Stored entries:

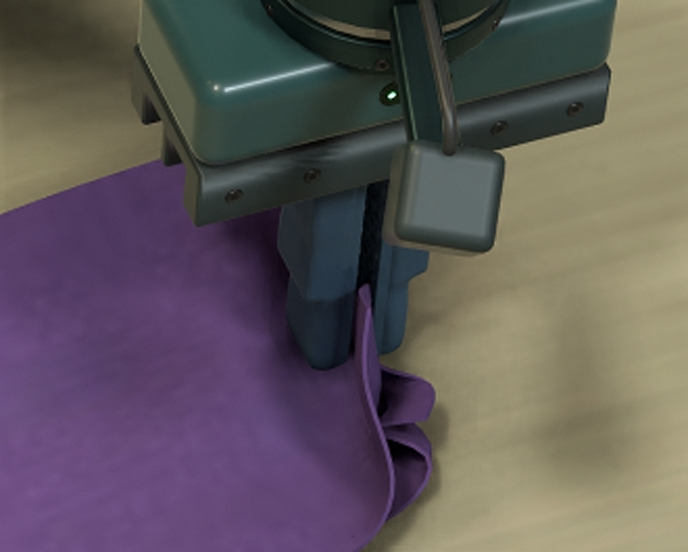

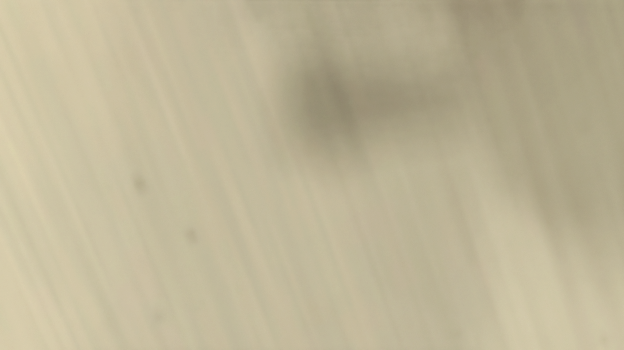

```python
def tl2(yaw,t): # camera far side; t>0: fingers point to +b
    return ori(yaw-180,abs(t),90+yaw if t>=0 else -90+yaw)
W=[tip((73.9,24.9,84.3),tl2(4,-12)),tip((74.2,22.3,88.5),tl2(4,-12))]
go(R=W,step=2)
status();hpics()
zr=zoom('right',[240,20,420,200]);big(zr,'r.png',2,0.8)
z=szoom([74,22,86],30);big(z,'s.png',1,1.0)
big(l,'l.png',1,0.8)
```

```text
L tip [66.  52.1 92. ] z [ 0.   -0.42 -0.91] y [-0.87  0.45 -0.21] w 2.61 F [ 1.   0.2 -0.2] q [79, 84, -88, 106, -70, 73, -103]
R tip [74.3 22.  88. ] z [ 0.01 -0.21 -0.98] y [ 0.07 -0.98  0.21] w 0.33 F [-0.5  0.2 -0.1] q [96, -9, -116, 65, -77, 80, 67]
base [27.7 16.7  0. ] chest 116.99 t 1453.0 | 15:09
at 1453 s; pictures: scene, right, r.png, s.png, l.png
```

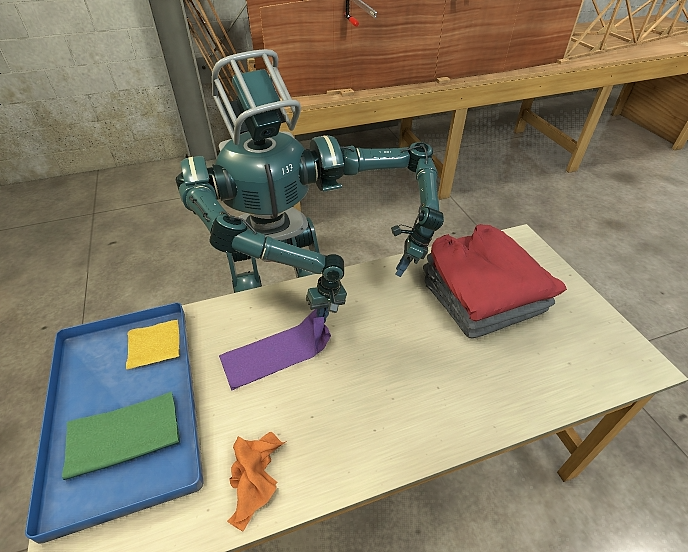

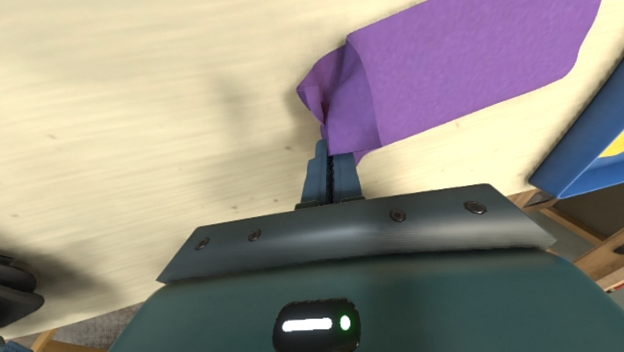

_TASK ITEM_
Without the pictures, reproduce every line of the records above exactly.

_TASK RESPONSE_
```python
def tl2(yaw,t): # camera far side; t>0: fingers point to +b
    return ori(yaw-180,abs(t),90+yaw if t>=0 else -90+yaw)
W=[tip((73.9,24.9,84.3),tl2(4,-12)),tip((74.2,22.3,88.5),tl2(4,-12))]
go(R=W,step=2)
status();hpics()
zr=zoom('right',[240,20,420,200]);big(zr,'r.png',2,0.8)
z=szoom([74,22,86],30);big(z,'s.png',1,1.0)
big(l,'l.png',1,0.8)
```

```text
L tip [66.  52.1 92. ] z [ 0.   -0.42 -0.91] y [-0.87  0.45 -0.21] w 2.61 F [ 1.   0.2 -0.2] q [79, 84, -88, 106, -70, 73, -103]
R tip [74.3 22.  88. ] z [ 0.01 -0.21 -0.98] y [ 0.07 -0.98  0.21] w 0.33 F [-0.5  0.2 -0.1] q [96, -9, -116, 65, -77, 80, 67]
base [27.7 16.7  0. ] chest 116.99 t 1453.0 | 15:09
at 1453 s; pictures: scene, right, r.png, s.png, l.png
```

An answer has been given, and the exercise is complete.